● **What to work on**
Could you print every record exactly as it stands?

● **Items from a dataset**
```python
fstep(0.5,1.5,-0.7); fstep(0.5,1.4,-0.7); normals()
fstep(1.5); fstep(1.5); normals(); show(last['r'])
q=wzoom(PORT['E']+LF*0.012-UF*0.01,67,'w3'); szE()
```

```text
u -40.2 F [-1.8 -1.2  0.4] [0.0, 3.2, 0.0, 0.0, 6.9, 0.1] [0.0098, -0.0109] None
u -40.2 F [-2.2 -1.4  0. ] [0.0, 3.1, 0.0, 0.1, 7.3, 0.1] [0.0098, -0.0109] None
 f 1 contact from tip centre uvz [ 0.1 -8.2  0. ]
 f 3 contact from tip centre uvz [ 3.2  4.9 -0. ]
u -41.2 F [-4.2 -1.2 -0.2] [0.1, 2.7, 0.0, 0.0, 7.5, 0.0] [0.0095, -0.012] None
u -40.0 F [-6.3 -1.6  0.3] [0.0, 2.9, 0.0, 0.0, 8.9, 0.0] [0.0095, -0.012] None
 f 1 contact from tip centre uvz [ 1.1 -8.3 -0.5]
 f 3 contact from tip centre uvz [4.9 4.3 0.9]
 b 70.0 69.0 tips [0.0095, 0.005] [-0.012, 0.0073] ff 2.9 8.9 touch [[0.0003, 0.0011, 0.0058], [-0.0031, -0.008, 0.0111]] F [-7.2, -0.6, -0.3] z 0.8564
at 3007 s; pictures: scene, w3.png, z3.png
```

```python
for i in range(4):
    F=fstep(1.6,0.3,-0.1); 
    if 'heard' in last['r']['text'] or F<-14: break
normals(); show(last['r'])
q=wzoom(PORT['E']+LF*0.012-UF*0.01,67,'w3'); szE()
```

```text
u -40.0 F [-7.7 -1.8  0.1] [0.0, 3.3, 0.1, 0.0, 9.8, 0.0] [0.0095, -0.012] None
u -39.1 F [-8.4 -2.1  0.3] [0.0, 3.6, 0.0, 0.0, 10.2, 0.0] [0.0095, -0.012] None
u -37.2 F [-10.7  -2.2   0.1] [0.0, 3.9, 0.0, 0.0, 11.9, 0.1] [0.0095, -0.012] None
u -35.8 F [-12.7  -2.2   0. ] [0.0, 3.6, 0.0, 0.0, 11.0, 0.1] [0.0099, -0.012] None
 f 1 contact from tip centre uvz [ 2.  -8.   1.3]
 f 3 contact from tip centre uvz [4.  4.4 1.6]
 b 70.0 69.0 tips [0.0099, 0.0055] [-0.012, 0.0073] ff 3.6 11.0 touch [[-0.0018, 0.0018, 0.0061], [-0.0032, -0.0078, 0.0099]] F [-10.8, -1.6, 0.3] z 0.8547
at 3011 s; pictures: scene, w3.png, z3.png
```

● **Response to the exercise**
```python
fstep(0.5,1.5,-0.7); fstep(0.5,1.4,-0.7); normals()
fstep(1.5); fstep(1.5); normals(); show(last['r'])
q=wzoom(PORT['E']+LF*0.012-UF*0.01,67,'w3'); szE()
```

```text
u -40.2 F [-1.8 -1.2  0.4] [0.0, 3.2, 0.0, 0.0, 6.9, 0.1] [0.0098, -0.0109] None
u -40.2 F [-2.2 -1.4  0. ] [0.0, 3.1, 0.0, 0.1, 7.3, 0.1] [0.0098, -0.0109] None
 f 1 contact from tip centre uvz [ 0.1 -8.2  0. ]
 f 3 contact from tip centre uvz [ 3.2  4.9 -0. ]
u -41.2 F [-4.2 -1.2 -0.2] [0.1, 2.7, 0.0, 0.0, 7.5, 0.0] [0.0095, -0.012] None
u -40.0 F [-6.3 -1.6  0.3] [0.0, 2.9, 0.0, 0.0, 8.9, 0.0] [0.0095, -0.012] None
 f 1 contact from tip centre uvz [ 1.1 -8.3 -0.5]
 f 3 contact from tip centre uvz [4.9 4.3 0.9]
 b 70.0 69.0 tips [0.0095, 0.005] [-0.012, 0.0073] ff 2.9 8.9 touch [[0.0003, 0.0011, 0.0058], [-0.0031, -0.008, 0.0111]] F [-7.2, -0.6, -0.3] z 0.8564
at 3007 s; pictures: scene, w3.png, z3.png
```

```python
for i in range(4):
    F=fstep(1.6,0.3,-0.1); 
    if 'heard' in last['r']['text'] or F<-14: break
normals(); show(last['r'])
q=wzoom(PORT['E']+LF*0.012-UF*0.01,67,'w3'); szE()
```

```text
u -40.0 F [-7.7 -1.8  0.1] [0.0, 3.3, 0.1, 0.0, 9.8, 0.0] [0.0095, -0.012] None
u -39.1 F [-8.4 -2.1  0.3] [0.0, 3.6, 0.0, 0.0, 10.2, 0.0] [0.0095, -0.012] None
u -37.2 F [-10.7  -2.2   0.1] [0.0, 3.9, 0.0, 0.0, 11.9, 0.1] [0.0095, -0.012] None
u -35.8 F [-12.7  -2.2   0. ] [0.0, 3.6, 0.0, 0.0, 11.0, 0.1] [0.0099, -0.012] None
 f 1 contact from tip centre uvz [ 2.  -8.   1.3]
 f 3 contact from tip centre uvz [4.  4.4 1.6]
 b 70.0 69.0 tips [0.0099, 0.0055] [-0.012, 0.0073] ff 3.6 11.0 touch [[-0.0018, 0.0018, 0.0061], [-0.0032, -0.0078, 0.0099]] F [-10.8, -1.6, 0.3] z 0.8547
at 3011 s; pictures: scene, w3.png, z3.png
```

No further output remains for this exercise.